These five packages provide solutions for handling ZIP archives within the Node.js runtime. adm-zip is the most widely adopted pure JavaScript library for synchronous zip and unzip operations. yazl focuses on asynchronous zip creation with stream support. node-zip is a legacy package that is no longer maintained. zip-a-folder and zip-lib serve as higher-level utilities that wrap core libraries to simplify common tasks like compressing directories or handling promise-based workflows.
Handling compressed archives is a common requirement in backend development, from deploying artifacts to generating user downloads. The Node.js ecosystem offers several options, but they differ significantly in maintenance status, API design, and performance characteristics. This analysis compares adm-zip, node-zip, yazl, zip-a-folder, and zip-lib to help you select the right tool for your architecture.
Before comparing features, we must address the longevity of these packages.
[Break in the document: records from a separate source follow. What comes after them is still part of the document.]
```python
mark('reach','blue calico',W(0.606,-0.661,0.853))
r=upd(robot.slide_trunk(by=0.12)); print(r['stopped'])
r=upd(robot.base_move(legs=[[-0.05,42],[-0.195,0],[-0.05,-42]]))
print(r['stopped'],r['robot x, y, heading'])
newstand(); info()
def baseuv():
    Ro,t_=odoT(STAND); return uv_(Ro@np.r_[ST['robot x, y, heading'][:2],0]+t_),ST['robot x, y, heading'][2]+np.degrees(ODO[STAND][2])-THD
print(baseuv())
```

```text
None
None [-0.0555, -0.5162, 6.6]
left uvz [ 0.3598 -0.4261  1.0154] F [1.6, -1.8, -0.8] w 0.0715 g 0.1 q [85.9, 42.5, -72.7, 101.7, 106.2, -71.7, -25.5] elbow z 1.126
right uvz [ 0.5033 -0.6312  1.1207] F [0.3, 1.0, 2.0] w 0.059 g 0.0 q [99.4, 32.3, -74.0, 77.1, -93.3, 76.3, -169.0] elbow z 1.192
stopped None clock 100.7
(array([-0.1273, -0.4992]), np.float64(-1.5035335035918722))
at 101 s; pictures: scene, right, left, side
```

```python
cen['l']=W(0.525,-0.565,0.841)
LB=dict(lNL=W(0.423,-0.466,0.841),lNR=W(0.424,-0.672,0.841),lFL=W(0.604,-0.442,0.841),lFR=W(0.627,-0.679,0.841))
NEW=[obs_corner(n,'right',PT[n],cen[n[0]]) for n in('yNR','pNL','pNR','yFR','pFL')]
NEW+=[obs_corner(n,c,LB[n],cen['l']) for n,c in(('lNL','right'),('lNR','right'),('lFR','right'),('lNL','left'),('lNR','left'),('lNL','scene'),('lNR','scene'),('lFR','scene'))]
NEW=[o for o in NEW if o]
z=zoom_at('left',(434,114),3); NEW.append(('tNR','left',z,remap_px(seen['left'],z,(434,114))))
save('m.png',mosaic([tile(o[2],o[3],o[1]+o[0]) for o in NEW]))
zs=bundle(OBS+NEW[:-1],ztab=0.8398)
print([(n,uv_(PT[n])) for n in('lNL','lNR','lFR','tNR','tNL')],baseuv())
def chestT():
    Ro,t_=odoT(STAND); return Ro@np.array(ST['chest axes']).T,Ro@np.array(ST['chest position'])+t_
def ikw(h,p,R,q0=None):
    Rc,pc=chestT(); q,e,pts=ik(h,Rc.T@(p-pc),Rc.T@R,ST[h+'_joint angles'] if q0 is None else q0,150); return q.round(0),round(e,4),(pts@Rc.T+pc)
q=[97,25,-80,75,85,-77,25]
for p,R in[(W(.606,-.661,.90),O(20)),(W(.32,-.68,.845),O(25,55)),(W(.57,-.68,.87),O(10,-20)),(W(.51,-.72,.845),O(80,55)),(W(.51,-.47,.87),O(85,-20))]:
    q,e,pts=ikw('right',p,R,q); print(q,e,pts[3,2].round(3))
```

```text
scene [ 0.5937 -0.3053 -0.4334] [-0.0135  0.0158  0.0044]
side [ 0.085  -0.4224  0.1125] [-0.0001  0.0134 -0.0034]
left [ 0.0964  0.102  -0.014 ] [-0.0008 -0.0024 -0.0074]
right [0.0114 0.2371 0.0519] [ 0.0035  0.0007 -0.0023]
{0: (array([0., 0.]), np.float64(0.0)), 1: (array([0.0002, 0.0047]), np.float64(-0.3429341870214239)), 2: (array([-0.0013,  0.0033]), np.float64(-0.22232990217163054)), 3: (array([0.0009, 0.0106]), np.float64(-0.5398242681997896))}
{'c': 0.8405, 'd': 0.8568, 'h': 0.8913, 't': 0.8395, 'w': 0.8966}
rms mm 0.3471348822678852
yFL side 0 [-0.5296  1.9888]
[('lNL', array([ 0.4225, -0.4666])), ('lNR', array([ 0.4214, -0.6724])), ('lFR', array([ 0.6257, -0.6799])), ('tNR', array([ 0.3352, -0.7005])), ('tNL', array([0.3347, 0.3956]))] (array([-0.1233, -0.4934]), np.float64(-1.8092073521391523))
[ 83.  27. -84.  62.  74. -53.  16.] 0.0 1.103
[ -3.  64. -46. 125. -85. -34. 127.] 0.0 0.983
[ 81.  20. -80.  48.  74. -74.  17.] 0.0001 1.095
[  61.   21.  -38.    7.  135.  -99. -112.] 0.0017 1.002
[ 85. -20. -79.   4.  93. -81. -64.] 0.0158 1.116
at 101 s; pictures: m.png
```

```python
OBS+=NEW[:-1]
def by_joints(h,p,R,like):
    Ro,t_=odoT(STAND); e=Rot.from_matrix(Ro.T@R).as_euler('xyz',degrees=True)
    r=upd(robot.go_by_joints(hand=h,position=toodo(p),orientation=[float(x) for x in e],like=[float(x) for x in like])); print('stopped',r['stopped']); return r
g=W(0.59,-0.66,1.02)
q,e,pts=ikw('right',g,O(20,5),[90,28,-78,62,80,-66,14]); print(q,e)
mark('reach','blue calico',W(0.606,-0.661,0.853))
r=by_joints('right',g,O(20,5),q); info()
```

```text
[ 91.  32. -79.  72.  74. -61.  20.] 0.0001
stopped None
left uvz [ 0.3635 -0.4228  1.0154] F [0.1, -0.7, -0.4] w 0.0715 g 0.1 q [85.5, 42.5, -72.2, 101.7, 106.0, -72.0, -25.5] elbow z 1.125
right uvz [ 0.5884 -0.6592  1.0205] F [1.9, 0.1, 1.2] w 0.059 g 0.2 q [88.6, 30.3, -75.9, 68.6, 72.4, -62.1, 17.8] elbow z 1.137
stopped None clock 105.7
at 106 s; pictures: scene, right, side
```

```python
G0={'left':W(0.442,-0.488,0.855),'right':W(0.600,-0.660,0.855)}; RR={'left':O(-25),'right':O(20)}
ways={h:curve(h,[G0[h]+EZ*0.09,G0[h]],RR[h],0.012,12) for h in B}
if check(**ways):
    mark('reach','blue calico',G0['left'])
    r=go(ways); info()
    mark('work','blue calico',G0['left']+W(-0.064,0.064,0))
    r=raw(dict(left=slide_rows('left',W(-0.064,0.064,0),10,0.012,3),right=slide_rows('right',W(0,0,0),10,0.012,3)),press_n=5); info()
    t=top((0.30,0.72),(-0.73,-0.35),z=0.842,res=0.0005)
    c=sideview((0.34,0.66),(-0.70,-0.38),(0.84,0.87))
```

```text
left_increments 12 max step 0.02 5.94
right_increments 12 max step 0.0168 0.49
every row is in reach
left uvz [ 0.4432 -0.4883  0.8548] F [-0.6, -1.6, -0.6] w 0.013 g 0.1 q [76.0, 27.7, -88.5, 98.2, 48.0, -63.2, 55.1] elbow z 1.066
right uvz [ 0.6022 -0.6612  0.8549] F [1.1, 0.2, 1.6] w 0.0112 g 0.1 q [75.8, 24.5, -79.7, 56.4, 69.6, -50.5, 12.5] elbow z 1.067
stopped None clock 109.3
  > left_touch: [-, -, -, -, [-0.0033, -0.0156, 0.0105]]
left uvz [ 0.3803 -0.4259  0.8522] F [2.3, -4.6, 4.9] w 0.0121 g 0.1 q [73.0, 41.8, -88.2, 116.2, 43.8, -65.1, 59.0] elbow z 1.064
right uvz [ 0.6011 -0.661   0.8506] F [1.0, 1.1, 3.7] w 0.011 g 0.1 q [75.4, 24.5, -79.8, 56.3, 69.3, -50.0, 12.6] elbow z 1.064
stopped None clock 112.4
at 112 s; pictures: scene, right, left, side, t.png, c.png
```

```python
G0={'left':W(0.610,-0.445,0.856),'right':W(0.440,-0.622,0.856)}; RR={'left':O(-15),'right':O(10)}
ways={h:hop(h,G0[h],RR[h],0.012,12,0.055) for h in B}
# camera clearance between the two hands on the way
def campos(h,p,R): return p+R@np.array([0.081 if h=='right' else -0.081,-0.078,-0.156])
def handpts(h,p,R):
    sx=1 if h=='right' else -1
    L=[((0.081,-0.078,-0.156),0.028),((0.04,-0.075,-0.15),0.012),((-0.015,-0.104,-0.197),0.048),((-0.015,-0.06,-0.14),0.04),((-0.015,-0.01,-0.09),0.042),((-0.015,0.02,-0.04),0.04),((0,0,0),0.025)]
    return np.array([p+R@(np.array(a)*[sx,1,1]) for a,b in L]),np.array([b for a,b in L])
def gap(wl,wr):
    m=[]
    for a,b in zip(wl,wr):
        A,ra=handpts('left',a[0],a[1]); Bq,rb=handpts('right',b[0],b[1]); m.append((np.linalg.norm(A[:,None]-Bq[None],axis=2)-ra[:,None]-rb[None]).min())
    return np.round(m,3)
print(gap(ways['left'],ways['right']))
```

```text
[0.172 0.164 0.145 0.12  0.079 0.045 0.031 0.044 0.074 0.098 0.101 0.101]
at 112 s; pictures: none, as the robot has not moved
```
Using an unmaintained library in a production build pipeline introduces security risks and compatibility issues.
adm-zip is actively maintained and widely trusted. It has no native dependencies, making it easy to deploy across different environments.
node-zip is deprecated. The repository is archived, and it has not received updates in years. It should not be used in new projects.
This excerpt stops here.